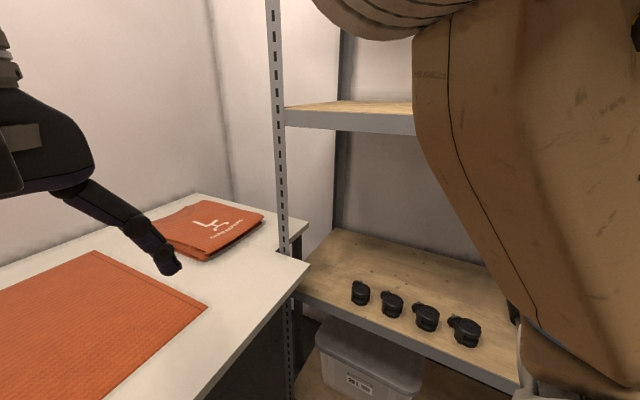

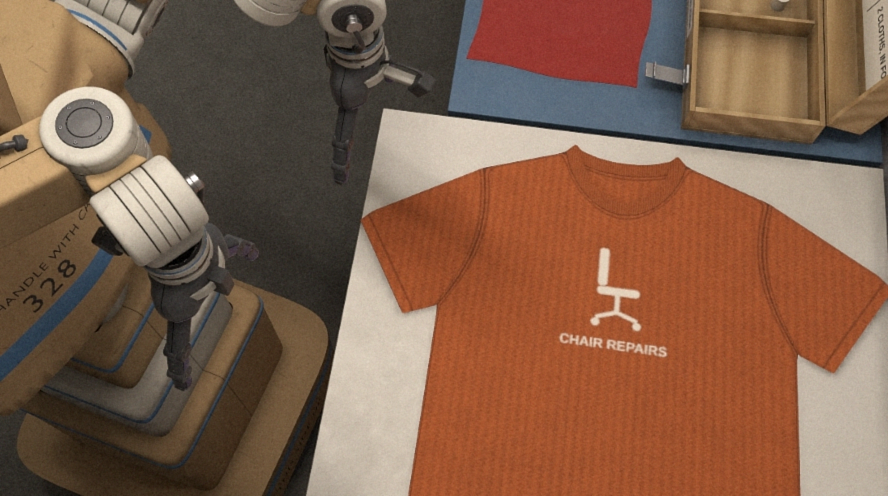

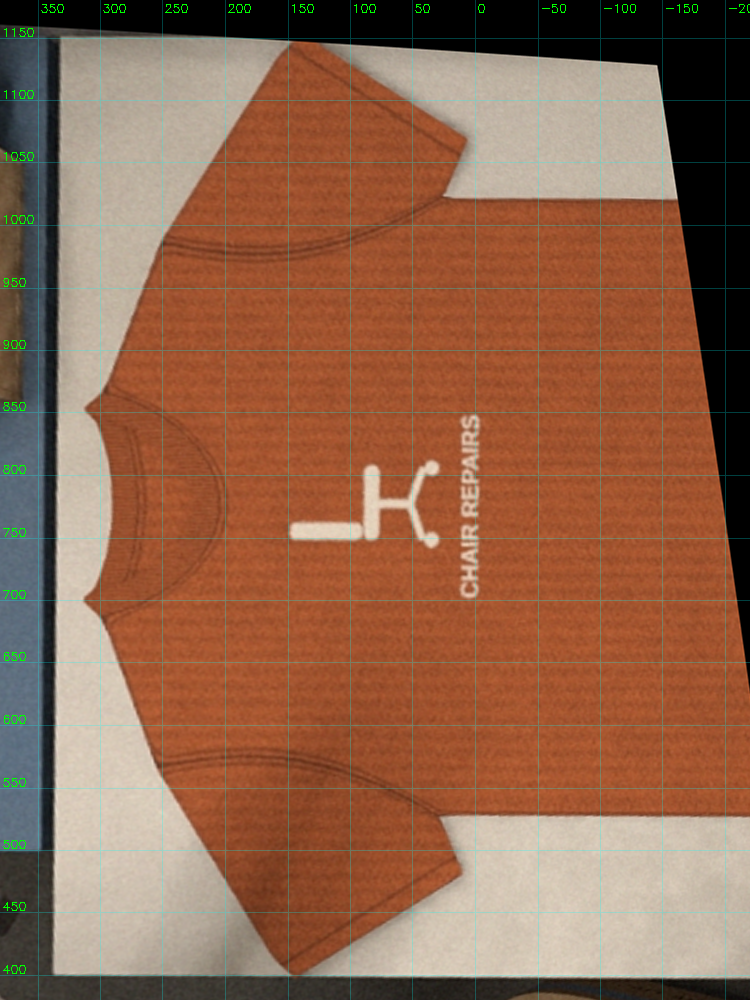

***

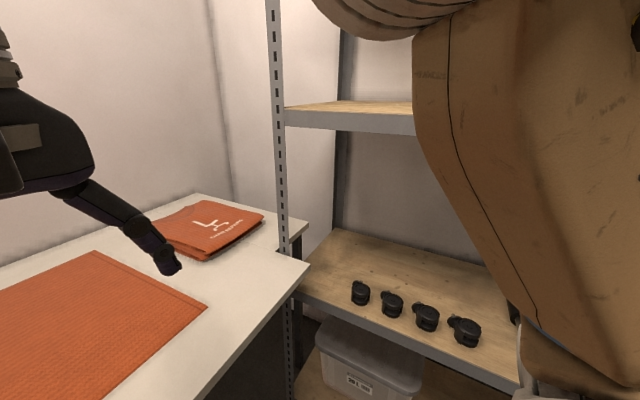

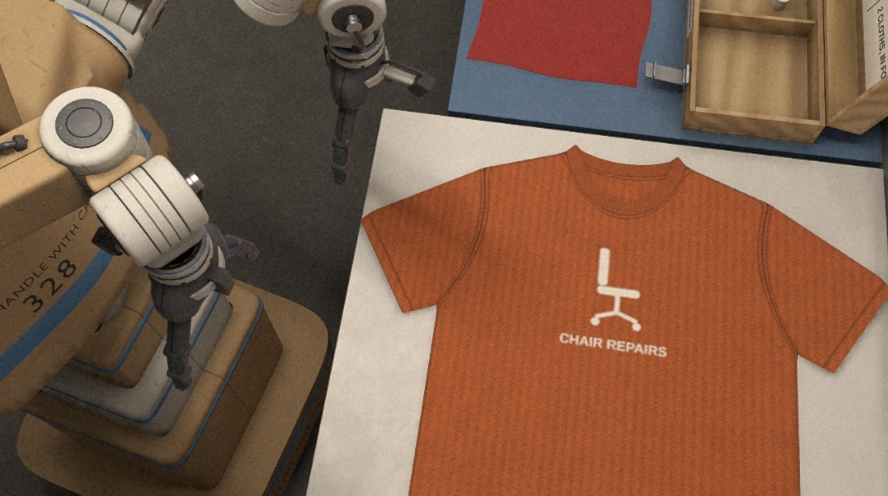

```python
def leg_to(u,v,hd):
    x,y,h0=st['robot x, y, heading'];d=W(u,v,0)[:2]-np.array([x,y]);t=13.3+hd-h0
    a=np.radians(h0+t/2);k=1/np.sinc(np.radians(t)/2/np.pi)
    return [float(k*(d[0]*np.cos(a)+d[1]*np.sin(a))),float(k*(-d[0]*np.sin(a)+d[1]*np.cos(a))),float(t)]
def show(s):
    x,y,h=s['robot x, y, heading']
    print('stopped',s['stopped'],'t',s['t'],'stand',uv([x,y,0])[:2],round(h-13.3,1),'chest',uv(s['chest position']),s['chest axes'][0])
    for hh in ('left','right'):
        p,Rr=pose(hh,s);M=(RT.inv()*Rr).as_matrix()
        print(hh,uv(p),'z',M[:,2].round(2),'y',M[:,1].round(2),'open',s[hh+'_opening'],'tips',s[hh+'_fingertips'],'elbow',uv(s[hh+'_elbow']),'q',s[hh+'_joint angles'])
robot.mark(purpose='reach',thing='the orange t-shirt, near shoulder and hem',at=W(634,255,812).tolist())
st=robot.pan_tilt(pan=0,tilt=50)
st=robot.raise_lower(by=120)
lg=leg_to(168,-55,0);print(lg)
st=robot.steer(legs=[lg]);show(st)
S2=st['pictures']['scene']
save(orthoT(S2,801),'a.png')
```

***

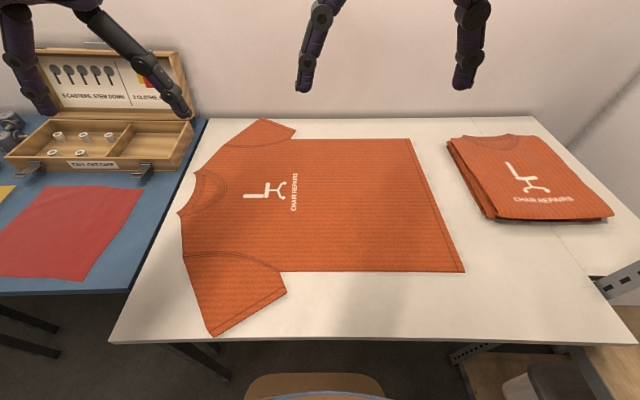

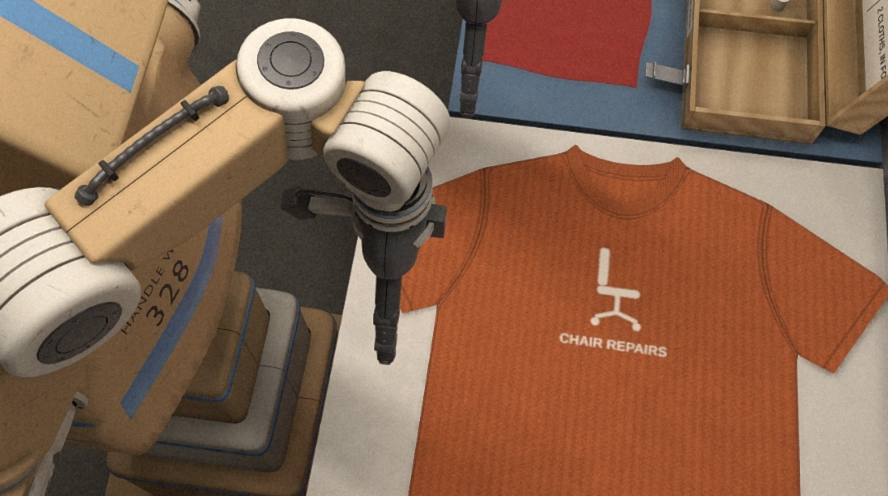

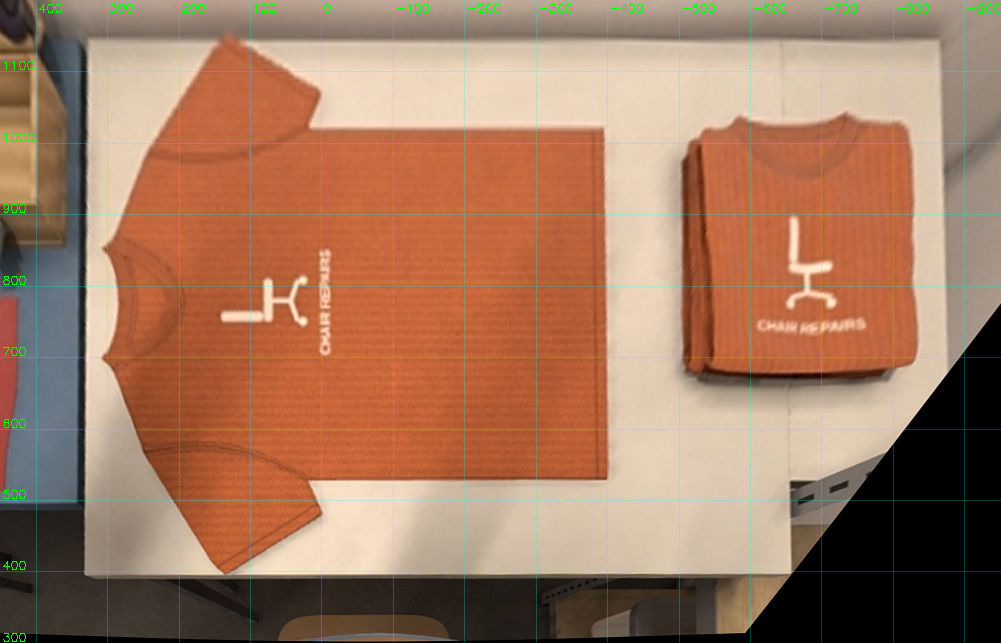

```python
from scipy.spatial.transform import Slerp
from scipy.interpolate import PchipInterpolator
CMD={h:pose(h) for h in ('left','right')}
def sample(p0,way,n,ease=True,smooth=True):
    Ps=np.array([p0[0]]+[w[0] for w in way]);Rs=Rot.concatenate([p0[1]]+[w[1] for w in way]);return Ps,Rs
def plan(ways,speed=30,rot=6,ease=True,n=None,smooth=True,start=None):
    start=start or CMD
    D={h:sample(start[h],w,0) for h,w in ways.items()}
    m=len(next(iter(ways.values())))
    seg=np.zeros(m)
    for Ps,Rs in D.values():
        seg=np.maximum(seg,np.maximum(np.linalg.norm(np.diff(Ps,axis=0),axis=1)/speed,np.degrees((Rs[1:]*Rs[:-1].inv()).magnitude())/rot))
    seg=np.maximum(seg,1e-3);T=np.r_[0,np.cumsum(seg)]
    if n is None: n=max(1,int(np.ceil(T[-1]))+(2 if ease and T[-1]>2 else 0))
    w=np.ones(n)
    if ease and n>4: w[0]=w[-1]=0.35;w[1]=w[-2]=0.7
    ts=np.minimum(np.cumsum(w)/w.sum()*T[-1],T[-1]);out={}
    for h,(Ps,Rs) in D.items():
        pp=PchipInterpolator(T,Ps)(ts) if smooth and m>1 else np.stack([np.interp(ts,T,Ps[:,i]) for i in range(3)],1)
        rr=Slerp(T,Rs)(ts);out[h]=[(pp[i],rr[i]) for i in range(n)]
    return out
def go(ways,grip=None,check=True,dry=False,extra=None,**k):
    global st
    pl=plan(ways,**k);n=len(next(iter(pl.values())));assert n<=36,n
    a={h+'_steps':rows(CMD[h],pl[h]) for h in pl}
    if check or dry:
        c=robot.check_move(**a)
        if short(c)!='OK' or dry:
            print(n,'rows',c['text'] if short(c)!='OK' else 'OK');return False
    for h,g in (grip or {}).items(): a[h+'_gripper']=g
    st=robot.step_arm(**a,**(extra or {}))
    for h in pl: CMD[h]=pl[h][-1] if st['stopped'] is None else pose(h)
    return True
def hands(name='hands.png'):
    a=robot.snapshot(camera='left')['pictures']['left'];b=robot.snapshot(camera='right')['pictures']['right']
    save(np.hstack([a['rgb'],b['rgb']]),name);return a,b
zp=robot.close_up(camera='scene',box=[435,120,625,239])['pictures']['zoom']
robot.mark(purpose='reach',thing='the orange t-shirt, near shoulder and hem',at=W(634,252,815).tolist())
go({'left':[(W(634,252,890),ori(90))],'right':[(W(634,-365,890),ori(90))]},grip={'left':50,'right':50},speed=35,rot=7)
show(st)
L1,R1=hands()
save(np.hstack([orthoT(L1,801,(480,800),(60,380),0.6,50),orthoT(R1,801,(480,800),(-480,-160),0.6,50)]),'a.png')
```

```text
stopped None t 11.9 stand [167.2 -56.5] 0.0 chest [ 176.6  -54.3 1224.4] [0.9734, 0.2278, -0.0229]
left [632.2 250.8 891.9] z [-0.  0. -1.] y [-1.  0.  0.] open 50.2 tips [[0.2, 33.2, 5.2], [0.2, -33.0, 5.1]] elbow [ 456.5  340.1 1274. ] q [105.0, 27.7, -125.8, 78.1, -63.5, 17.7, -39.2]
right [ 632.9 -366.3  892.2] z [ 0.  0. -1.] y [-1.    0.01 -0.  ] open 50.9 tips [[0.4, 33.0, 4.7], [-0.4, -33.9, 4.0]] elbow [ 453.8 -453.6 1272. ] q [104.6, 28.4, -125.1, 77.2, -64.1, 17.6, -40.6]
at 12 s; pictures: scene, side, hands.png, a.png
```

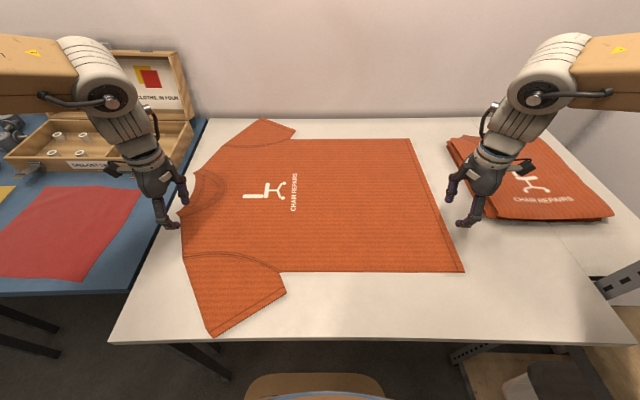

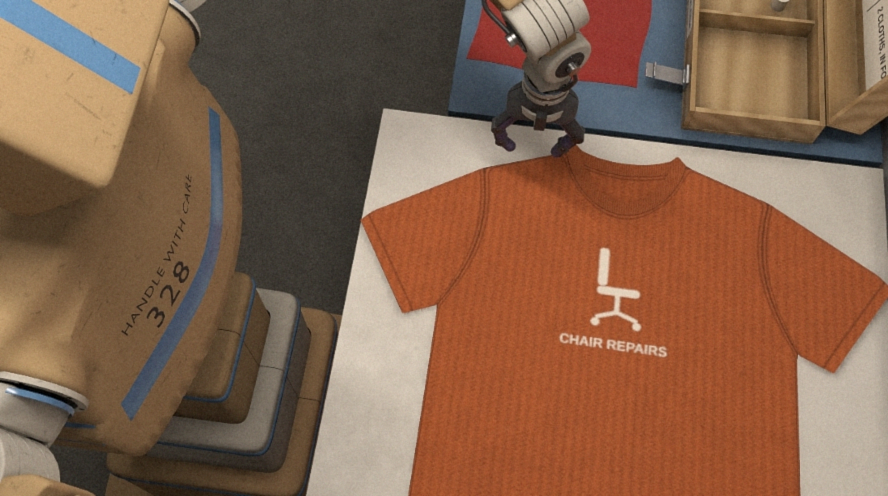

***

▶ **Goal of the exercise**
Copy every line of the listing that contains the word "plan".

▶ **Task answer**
def plan(ways,speed=30,rot=6,ease=True,n=None,smooth=True,start=None):
    pl=plan(ways,**k);n=len(next(iter(pl.values())));assert n<=36,n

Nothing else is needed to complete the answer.